I thought he sounded like he was trying not to cry, but it was only one word, and I could have been wrong.
“I never thought I’d see you again.”
“Well I never thought so, either.”
“You want to come in? Are you gonna try to kill me?”
“It’s really hard for me to get down from here,” Chester said. “I’m in a wheelchair, and getting in and out of it is hard.”
“Maybe we could both get you down,” I said.
“Or I could just come up there,” Mike said. “Since you obviously couldn’t kill me even if you tried.”
He disappeared from the window and tried the side door, which was still unlocked. He stepped up into the rig.
“You have to go, Lewis,” Chester said. “This is between me and Mike. You can’t be here.”
“Fine. No problem. Just call my cell when you want me back.”
I started to step down to the street, but he did it again.
“Wait.”
“What?”
“Turn my seat around. Otherwise I can’t see him.”
“Or I can do that,” Mike said. “Just show me how.”
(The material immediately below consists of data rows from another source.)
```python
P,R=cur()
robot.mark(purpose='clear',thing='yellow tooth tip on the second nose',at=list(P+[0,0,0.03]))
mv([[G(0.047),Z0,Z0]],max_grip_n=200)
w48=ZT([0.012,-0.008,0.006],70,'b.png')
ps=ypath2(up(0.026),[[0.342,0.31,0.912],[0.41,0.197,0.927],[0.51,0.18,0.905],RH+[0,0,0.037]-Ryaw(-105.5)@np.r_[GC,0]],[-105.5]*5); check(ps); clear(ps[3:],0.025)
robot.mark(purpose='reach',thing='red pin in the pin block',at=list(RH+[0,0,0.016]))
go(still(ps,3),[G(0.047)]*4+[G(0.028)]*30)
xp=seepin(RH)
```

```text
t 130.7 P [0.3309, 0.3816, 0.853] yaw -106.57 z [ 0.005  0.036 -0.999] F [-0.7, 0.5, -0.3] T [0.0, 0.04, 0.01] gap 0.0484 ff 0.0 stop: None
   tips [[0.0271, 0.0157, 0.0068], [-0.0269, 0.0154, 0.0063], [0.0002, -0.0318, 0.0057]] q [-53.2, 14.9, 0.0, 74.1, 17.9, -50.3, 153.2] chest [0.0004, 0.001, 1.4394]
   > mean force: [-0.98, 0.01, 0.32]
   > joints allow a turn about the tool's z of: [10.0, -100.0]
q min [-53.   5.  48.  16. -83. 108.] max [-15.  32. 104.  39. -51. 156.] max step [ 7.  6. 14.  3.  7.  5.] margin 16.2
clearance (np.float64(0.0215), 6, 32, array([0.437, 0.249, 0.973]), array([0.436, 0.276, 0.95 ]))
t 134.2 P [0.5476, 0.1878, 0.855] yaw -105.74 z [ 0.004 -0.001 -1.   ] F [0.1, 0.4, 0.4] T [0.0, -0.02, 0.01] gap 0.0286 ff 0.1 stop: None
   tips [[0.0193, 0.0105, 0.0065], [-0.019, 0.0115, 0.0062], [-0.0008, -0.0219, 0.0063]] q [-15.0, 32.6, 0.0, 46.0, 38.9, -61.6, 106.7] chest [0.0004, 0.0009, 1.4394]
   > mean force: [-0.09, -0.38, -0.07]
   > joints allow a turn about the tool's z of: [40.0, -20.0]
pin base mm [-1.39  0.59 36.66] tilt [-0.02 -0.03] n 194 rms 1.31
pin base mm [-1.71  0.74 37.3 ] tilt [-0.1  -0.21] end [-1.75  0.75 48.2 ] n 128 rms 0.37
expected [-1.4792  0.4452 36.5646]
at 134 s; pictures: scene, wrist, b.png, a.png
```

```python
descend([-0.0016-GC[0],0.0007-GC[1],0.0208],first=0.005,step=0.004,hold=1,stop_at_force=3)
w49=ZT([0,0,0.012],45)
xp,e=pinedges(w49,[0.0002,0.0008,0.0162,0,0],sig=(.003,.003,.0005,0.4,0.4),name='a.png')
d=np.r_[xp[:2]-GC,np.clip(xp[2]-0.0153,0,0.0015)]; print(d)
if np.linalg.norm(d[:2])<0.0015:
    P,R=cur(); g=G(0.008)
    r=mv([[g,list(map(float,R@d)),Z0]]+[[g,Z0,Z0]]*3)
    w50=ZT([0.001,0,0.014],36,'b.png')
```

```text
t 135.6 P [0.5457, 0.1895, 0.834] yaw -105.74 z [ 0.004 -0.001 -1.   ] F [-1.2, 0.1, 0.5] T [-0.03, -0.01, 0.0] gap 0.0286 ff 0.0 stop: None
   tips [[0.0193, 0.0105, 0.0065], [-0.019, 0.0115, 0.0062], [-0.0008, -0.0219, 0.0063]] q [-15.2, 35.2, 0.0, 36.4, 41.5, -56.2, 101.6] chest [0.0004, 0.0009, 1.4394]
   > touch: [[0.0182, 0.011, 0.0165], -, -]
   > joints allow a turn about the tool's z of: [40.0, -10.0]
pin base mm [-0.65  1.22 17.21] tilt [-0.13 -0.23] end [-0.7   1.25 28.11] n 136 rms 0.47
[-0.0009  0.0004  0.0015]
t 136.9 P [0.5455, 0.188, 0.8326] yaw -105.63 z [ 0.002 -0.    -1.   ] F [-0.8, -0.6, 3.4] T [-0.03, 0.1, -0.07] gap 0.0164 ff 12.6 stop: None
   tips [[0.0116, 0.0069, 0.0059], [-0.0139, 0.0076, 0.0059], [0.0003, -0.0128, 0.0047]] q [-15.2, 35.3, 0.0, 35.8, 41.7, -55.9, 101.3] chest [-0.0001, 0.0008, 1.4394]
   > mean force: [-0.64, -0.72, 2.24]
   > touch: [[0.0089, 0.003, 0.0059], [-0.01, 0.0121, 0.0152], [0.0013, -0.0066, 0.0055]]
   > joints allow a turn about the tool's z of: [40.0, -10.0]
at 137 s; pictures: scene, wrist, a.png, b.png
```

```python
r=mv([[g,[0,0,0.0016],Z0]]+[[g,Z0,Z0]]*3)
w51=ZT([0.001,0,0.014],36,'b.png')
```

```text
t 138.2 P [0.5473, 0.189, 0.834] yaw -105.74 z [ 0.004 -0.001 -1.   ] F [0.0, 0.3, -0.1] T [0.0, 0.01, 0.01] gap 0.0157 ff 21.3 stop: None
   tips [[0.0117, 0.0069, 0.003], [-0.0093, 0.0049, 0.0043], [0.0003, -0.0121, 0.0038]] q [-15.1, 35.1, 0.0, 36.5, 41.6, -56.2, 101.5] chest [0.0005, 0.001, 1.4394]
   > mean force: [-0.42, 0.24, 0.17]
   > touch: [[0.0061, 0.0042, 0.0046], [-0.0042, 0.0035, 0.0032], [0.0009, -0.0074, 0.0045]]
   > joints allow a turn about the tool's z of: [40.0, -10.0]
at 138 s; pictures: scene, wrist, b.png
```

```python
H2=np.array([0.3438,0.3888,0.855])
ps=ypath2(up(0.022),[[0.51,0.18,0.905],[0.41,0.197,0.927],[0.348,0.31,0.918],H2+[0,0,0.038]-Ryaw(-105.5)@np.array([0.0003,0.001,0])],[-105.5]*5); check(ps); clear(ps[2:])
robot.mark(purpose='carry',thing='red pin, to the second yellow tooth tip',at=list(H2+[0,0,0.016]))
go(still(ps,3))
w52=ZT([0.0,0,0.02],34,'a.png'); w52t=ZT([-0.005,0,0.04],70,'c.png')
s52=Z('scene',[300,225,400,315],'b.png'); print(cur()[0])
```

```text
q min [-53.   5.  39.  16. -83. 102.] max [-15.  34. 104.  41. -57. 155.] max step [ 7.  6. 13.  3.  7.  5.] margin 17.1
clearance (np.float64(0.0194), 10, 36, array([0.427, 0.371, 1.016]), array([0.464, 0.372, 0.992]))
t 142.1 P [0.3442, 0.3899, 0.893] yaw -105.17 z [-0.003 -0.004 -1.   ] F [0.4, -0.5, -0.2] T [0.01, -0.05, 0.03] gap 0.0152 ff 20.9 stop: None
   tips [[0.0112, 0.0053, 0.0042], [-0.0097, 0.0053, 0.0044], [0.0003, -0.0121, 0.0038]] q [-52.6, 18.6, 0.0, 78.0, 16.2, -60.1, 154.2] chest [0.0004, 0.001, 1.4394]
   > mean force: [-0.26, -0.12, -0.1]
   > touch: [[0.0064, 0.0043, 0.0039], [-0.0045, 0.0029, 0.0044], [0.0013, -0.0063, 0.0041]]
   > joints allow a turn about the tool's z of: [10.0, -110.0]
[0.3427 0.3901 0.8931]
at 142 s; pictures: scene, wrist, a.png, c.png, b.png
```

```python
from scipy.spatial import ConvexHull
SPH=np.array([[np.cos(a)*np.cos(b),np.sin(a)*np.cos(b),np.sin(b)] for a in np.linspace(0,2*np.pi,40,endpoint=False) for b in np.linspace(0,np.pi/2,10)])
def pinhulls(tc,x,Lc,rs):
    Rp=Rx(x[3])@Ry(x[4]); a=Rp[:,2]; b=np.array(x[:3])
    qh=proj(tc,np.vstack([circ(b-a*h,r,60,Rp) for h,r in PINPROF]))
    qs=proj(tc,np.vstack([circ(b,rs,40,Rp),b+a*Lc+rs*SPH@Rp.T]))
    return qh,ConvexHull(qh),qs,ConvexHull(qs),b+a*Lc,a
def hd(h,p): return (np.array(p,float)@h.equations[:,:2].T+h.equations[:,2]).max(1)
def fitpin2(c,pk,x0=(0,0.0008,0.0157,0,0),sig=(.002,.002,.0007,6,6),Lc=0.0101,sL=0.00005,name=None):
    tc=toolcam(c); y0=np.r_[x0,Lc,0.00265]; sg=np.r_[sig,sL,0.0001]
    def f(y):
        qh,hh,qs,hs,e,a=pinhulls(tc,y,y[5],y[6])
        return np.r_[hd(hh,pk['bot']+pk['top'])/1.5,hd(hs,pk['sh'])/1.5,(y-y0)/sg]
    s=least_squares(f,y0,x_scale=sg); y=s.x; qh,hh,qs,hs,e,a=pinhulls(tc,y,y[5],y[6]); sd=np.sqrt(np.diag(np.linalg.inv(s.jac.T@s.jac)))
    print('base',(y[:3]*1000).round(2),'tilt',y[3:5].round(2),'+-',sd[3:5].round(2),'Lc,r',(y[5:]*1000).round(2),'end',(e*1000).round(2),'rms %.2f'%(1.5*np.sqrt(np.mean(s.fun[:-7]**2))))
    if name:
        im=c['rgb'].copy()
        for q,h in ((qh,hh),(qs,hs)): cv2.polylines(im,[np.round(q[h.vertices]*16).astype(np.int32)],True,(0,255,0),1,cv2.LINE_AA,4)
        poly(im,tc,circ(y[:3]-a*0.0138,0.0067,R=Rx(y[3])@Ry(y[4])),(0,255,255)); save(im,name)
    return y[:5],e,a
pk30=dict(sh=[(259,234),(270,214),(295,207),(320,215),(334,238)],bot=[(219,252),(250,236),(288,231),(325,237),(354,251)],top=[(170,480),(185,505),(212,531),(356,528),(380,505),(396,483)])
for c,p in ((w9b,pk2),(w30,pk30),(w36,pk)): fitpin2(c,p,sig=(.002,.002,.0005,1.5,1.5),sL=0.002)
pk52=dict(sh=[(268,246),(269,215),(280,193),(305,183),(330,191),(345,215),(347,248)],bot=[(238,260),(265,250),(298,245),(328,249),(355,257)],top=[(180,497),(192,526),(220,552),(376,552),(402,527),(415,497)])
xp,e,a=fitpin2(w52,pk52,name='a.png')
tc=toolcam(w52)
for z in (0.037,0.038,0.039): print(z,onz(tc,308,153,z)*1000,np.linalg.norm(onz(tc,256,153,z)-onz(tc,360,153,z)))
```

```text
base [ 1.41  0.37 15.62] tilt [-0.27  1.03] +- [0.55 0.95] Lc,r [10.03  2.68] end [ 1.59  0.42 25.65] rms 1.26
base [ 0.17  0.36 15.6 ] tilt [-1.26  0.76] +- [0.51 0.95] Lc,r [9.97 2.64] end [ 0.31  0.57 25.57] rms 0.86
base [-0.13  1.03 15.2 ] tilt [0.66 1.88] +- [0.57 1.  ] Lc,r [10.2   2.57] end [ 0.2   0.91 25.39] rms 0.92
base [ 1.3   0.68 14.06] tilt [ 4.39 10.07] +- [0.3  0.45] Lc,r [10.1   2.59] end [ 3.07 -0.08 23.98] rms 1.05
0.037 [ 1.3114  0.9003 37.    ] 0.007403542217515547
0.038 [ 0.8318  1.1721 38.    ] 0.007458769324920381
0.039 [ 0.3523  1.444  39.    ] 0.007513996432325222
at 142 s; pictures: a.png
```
“Yeah, okay,” Chester said. “Go away now, Lewis.”
I stepped down and headed out on foot.
I did not take offense.
Chapter Nineteen:
* * *
Cool
I walked down to the beach, which was not far, and took a stroll along the boardwalk. Except it wasn’t really a boardwalk. Not the way I think of a boardwalk. I mean, boardwalks should have boards, right? This was just a wide, flat concrete street with no cars.
Shops on one side. Informal vendors on the beach side, under umbrellas or square awnings. Tents and impromptu dwellings made of blue tarps everywhere. Palm trees as far as the eye could see.
And there were street performers. Dancers and jugglers and acrobatic tumblers. A guy playing guitar who probably belonged in his own living room. A woman playing violin who might’ve played in a symphony orchestra if life had been more fair.